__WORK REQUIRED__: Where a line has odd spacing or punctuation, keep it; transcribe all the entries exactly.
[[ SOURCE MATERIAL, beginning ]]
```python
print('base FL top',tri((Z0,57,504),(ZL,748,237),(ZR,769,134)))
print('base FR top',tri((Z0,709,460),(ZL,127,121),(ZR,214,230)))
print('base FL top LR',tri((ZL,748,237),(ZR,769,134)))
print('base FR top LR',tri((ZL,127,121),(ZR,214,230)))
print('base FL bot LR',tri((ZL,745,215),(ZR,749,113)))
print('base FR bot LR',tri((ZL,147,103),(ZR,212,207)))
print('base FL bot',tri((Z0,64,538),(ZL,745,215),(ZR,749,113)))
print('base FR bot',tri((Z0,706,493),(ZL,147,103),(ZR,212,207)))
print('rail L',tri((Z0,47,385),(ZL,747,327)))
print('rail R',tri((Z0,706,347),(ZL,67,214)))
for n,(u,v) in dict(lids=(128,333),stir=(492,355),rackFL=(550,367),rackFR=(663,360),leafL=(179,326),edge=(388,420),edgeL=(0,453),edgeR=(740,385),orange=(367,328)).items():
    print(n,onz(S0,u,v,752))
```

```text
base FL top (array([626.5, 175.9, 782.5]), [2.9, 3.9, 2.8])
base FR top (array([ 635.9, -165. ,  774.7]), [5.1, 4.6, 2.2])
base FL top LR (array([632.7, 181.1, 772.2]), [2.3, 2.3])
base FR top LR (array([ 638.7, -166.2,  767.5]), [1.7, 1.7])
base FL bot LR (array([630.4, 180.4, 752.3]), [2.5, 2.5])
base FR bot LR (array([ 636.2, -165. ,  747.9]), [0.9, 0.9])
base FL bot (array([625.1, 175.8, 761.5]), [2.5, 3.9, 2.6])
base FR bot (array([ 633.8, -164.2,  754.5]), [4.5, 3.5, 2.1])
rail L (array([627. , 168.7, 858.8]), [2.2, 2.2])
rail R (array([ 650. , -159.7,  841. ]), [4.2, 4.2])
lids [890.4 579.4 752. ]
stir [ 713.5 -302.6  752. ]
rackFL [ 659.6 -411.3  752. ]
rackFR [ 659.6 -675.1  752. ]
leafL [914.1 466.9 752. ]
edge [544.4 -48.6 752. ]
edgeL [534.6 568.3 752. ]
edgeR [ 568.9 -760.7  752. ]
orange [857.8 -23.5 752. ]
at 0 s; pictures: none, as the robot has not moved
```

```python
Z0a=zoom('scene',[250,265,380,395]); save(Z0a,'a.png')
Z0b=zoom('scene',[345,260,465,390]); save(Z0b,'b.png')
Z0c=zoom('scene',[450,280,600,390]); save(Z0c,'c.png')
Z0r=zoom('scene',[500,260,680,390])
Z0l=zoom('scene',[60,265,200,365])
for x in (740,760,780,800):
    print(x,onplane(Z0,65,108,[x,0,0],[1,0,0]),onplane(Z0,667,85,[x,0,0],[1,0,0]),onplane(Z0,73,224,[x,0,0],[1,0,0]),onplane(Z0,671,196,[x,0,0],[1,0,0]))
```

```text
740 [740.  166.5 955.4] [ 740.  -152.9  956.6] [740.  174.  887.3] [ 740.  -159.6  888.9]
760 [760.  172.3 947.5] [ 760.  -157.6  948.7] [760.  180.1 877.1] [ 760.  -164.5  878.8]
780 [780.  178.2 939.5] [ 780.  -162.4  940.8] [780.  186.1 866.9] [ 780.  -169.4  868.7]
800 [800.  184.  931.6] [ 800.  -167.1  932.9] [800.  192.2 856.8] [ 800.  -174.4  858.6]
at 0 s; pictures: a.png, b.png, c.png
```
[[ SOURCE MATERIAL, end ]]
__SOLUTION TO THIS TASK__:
```python
print('base FL top',tri((Z0,57,504),(ZL,748,237),(ZR,769,134)))
print('base FR top',tri((Z0,709,460),(ZL,127,121),(ZR,214,230)))
print('base FL top LR',tri((ZL,748,237),(ZR,769,134)))
print('base FR top LR',tri((ZL,127,121),(ZR,214,230)))
print('base FL bot LR',tri((ZL,745,215),(ZR,749,113)))
print('base FR bot LR',tri((ZL,147,103),(ZR,212,207)))
print('base FL bot',tri((Z0,64,538),(ZL,745,215),(ZR,749,113)))
print('base FR bot',tri((Z0,706,493),(ZL,147,103),(ZR,212,207)))
print('rail L',tri((Z0,47,385),(ZL,747,327)))
print('rail R',tri((Z0,706,347),(ZL,67,214)))
for n,(u,v) in dict(lids=(128,333),stir=(492,355),rackFL=(550,367),rackFR=(663,360),leafL=(179,326),edge=(388,420),edgeL=(0,453),edgeR=(740,385),orange=(367,328)).items():
    print(n,onz(S0,u,v,752))
```

```text
base FL top (array([626.5, 175.9, 782.5]), [2.9, 3.9, 2.8])
base FR top (array([ 635.9, -165. ,  774.7]), [5.1, 4.6, 2.2])
base FL top LR (array([632.7, 181.1, 772.2]), [2.3, 2.3])
base FR top LR (array([ 638.7, -166.2,  767.5]), [1.7, 1.7])
base FL bot LR (array([630.4, 180.4, 752.3]), [2.5, 2.5])
base FR bot LR (array([ 636.2, -165. ,  747.9]), [0.9, 0.9])
base FL bot (array([625.1, 175.8, 761.5]), [2.5, 3.9, 2.6])
base FR bot (array([ 633.8, -164.2,  754.5]), [4.5, 3.5, 2.1])
rail L (array([627. , 168.7, 858.8]), [2.2, 2.2])
rail R (array([ 650. , -159.7,  841. ]), [4.2, 4.2])
lids [890.4 579.4 752. ]
stir [ 713.5 -302.6  752. ]
rackFL [ 659.6 -411.3  752. ]
rackFR [ 659.6 -675.1  752. ]
leafL [914.1 466.9 752. ]
edge [544.4 -48.6 752. ]
edgeL [534.6 568.3 752. ]
edgeR [ 568.9 -760.7  752. ]
orange [857.8 -23.5 752. ]
at 0 s; pictures: none, as the robot has not moved
```

```python
Z0a=zoom('scene',[250,265,380,395]); save(Z0a,'a.png')
Z0b=zoom('scene',[345,260,465,390]); save(Z0b,'b.png')
Z0c=zoom('scene',[450,280,600,390]); save(Z0c,'c.png')
Z0r=zoom('scene',[500,260,680,390])
Z0l=zoom('scene',[60,265,200,365])
for x in (740,760,780,800):
    print(x,onplane(Z0,65,108,[x,0,0],[1,0,0]),onplane(Z0,667,85,[x,0,0],[1,0,0]),onplane(Z0,73,224,[x,0,0],[1,0,0]),onplane(Z0,671,196,[x,0,0],[1,0,0]))
```

```text
740 [740.  166.5 955.4] [ 740.  -152.9  956.6] [740.  174.  887.3] [ 740.  -159.6  888.9]
760 [760.  172.3 947.5] [ 760.  -157.6  948.7] [760.  180.1 877.1] [ 760.  -164.5  878.8]
780 [780.  178.2 939.5] [ 780.  -162.4  940.8] [780.  186.1 866.9] [ 780.  -169.4  868.7]
800 [800.  184.  931.6] [ 800.  -167.1  932.9] [800.  192.2 856.8] [ 800.  -174.4  858.6]
at 0 s; pictures: a.png, b.png, c.png
```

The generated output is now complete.